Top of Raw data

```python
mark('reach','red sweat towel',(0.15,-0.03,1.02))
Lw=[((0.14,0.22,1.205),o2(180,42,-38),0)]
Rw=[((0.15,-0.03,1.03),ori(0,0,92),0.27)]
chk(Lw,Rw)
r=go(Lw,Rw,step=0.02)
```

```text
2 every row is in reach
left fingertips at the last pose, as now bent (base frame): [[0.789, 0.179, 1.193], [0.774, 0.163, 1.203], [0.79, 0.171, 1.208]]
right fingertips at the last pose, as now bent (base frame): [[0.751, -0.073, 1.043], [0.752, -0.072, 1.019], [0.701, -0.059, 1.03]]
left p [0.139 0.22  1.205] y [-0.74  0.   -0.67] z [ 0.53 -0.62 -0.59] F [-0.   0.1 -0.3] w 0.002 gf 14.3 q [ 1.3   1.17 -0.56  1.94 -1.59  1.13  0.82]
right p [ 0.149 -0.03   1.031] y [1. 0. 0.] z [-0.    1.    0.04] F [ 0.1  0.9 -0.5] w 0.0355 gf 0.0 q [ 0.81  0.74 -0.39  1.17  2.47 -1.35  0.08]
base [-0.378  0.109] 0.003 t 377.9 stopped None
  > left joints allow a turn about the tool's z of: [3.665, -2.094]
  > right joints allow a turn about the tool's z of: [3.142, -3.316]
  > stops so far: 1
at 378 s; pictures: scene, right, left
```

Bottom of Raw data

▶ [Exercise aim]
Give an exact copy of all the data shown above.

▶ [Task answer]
```python
mark('reach','red sweat towel',(0.15,-0.03,1.02))
Lw=[((0.14,0.22,1.205),o2(180,42,-38),0)]
Rw=[((0.15,-0.03,1.03),ori(0,0,92),0.27)]
chk(Lw,Rw)
r=go(Lw,Rw,step=0.02)
```

```text
2 every row is in reach
left fingertips at the last pose, as now bent (base frame): [[0.789, 0.179, 1.193], [0.774, 0.163, 1.203], [0.79, 0.171, 1.208]]
right fingertips at the last pose, as now bent (base frame): [[0.751, -0.073, 1.043], [0.752, -0.072, 1.019], [0.701, -0.059, 1.03]]
left p [0.139 0.22  1.205] y [-0.74  0.   -0.67] z [ 0.53 -0.62 -0.59] F [-0.   0.1 -0.3] w 0.002 gf 14.3 q [ 1.3   1.17 -0.56  1.94 -1.59  1.13  0.82]
right p [ 0.149 -0.03   1.031] y [1. 0. 0.] z [-0.    1.    0.04] F [ 0.1  0.9 -0.5] w 0.0355 gf 0.0 q [ 0.81  0.74 -0.39  1.17  2.47 -1.35  0.08]
base [-0.378  0.109] 0.003 t 377.9 stopped None
  > left joints allow a turn about the tool's z of: [3.665, -2.094]
  > right joints allow a turn about the tool's z of: [3.142, -3.316]
  > stops so far: 1
at 378 s; pictures: scene, right, left
```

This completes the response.